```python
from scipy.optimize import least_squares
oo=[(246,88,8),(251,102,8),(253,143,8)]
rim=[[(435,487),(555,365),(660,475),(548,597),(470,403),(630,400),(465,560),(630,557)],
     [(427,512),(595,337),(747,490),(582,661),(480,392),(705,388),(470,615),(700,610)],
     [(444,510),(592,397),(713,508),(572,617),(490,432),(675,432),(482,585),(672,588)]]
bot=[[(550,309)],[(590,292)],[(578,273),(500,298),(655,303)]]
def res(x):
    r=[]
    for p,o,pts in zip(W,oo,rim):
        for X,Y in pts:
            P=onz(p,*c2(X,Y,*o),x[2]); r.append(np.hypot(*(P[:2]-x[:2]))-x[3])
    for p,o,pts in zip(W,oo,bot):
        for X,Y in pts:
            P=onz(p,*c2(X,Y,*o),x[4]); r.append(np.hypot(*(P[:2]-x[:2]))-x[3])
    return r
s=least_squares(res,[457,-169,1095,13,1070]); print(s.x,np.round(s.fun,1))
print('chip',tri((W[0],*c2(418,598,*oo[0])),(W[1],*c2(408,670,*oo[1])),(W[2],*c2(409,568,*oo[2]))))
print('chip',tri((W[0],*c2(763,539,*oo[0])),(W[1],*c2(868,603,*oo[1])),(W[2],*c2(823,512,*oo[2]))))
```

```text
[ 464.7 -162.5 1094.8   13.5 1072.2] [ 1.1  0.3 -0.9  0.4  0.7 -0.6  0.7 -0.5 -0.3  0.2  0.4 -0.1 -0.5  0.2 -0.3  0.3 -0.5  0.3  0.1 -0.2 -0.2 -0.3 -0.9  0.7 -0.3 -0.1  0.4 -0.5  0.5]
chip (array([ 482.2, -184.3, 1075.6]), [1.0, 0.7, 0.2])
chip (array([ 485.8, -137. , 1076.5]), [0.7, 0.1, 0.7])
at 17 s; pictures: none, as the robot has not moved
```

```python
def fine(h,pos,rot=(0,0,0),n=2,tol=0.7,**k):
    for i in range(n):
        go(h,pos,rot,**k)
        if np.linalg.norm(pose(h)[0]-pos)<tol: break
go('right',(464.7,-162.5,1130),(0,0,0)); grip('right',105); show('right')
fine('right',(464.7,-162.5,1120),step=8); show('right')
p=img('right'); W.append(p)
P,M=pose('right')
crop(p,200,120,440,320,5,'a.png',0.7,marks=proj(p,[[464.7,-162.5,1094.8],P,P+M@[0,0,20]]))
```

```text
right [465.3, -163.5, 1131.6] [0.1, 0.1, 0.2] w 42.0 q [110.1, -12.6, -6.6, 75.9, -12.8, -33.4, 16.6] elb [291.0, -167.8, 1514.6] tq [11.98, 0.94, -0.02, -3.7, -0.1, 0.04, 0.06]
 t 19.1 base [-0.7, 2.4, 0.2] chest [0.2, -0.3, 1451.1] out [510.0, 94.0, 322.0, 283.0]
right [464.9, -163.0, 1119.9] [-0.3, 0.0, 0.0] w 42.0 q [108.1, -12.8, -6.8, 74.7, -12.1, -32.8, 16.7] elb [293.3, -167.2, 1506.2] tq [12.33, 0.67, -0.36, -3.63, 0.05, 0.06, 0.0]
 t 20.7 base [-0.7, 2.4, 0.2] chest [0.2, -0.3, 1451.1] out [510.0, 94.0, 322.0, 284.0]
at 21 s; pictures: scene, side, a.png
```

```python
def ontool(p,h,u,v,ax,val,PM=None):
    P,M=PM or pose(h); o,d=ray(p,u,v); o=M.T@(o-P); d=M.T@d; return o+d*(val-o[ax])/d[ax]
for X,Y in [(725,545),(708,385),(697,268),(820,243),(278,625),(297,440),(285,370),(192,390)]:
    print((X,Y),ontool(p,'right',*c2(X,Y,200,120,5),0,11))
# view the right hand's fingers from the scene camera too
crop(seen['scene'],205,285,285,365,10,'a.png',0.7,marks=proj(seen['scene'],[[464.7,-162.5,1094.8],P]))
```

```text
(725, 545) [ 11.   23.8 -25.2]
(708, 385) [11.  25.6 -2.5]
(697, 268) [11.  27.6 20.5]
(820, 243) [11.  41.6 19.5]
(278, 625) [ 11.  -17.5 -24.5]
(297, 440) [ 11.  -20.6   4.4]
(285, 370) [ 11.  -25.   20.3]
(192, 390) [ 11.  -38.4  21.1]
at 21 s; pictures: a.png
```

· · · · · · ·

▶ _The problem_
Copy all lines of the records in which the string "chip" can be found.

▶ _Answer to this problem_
print('chip',tri((W[0],*c2(418,598,*oo[0])),(W[1],*c2(408,670,*oo[1])),(W[2],*c2(409,568,*oo[2]))))
print('chip',tri((W[0],*c2(763,539,*oo[0])),(W[1],*c2(868,603,*oo[1])),(W[2],*c2(823,512,*oo[2]))))
chip (array([ 482.2, -184.3, 1075.6]), [1.0, 0.7, 0.2])
chip (array([ 485.8, -137. , 1076.5]), [0.7, 0.1, 0.7])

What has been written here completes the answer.